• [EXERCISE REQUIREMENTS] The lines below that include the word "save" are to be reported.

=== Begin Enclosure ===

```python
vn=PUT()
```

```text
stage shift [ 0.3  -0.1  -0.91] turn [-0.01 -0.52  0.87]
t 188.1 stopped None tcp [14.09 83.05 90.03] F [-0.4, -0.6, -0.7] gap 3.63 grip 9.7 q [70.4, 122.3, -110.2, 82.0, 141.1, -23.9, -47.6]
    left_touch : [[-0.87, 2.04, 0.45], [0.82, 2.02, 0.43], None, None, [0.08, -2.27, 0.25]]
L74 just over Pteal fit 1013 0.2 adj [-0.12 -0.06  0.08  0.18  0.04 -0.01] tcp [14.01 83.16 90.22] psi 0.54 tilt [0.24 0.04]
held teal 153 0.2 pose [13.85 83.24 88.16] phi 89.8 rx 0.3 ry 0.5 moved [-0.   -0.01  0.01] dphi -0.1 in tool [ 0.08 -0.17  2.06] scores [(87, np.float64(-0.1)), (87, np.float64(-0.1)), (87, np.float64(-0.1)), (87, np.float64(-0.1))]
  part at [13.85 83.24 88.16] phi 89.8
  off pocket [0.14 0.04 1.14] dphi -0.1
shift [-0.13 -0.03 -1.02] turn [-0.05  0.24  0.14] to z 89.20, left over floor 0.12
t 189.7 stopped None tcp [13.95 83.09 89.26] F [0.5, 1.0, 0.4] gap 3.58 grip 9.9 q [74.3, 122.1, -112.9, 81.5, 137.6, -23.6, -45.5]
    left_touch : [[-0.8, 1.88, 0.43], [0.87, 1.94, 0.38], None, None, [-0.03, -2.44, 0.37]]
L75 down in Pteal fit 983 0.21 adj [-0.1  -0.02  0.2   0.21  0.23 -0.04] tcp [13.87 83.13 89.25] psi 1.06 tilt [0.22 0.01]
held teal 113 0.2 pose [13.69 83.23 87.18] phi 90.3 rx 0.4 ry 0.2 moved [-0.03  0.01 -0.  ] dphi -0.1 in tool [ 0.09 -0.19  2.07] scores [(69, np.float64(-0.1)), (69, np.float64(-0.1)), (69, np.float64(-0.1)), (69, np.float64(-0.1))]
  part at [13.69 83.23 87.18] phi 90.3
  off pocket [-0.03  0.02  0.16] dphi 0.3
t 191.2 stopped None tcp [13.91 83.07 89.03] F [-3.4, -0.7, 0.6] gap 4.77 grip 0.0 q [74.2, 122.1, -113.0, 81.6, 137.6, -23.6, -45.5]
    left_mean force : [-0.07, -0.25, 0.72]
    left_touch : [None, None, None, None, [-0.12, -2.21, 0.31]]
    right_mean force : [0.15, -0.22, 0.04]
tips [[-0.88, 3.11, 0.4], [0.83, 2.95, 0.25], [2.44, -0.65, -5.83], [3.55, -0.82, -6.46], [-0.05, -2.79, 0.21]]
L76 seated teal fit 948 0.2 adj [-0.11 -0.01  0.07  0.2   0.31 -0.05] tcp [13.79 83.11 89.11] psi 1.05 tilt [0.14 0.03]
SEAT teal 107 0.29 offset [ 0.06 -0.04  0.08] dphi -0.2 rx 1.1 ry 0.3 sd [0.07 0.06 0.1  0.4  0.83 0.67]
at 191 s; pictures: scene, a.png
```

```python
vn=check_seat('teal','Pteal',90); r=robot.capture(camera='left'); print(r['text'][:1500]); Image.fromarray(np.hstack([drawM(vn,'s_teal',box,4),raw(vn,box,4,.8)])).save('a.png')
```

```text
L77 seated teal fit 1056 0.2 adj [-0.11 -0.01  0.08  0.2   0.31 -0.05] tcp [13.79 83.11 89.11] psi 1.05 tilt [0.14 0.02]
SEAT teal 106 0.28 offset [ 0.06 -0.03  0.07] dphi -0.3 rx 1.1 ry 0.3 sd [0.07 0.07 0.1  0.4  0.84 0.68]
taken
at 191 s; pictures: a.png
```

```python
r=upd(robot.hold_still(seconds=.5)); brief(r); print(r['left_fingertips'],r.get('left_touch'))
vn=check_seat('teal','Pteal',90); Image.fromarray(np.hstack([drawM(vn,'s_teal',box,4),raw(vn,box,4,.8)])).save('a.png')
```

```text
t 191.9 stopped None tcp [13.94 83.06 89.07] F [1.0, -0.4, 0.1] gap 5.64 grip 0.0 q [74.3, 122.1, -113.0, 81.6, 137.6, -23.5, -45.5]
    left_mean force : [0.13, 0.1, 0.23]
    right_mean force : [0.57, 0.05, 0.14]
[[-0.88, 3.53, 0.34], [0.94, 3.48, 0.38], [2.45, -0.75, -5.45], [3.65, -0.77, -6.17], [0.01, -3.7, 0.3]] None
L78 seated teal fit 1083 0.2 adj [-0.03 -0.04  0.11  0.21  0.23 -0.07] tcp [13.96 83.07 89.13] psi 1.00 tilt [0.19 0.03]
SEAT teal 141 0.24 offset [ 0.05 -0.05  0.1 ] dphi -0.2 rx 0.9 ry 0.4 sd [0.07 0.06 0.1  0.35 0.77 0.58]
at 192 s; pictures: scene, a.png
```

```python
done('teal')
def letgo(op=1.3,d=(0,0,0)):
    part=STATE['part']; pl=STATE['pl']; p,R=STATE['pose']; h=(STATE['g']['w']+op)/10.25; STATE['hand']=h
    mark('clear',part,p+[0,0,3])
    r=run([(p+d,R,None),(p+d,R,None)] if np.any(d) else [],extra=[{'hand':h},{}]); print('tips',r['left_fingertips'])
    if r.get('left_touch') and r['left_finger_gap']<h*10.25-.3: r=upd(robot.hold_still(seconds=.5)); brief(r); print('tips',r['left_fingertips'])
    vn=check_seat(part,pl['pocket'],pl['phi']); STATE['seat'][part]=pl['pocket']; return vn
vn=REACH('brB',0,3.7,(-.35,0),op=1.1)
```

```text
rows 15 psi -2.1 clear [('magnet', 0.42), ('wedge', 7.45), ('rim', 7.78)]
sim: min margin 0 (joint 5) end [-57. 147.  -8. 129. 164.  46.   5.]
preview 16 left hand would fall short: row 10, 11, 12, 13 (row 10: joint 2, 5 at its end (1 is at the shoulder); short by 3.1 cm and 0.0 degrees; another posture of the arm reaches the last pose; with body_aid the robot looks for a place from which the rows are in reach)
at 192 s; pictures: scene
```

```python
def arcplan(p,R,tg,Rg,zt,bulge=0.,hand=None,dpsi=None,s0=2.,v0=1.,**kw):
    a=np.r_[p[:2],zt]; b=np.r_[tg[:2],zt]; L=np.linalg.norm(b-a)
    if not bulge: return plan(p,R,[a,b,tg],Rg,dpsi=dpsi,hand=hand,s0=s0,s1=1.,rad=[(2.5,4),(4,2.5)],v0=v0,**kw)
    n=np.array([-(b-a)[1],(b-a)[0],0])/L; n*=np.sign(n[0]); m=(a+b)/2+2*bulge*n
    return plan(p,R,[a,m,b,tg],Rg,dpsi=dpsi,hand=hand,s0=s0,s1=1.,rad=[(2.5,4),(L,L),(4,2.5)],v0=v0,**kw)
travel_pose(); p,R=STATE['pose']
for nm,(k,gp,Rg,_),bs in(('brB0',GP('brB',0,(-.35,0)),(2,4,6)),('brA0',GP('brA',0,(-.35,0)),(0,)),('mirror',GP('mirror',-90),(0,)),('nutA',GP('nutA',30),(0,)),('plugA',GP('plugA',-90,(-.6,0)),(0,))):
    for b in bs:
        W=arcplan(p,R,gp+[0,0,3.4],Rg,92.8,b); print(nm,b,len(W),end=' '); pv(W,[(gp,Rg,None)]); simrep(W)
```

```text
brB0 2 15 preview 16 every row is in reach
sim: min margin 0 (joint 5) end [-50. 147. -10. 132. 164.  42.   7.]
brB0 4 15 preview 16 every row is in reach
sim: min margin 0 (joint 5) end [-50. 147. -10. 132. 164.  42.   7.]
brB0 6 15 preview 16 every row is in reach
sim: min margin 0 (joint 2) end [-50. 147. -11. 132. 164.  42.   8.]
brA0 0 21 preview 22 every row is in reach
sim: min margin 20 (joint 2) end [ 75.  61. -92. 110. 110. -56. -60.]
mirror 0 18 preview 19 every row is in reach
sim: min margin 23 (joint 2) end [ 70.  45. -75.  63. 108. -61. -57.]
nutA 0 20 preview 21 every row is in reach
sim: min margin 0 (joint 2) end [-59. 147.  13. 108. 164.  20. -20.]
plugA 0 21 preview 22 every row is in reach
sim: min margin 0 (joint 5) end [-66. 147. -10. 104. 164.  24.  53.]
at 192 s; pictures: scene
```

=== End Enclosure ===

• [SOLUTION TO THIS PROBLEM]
vn=check_seat('teal','Pteal',90); r=robot.capture(camera='left'); print(r['text'][:1500]); Image.fromarray(np.hstack([drawM(vn,'s_teal',box,4),raw(vn,box,4,.8)])).save('a.png')
vn=check_seat('teal','Pteal',90); Image.fromarray(np.hstack([drawM(vn,'s_teal',box,4),raw(vn,box,4,.8)])).save('a.png')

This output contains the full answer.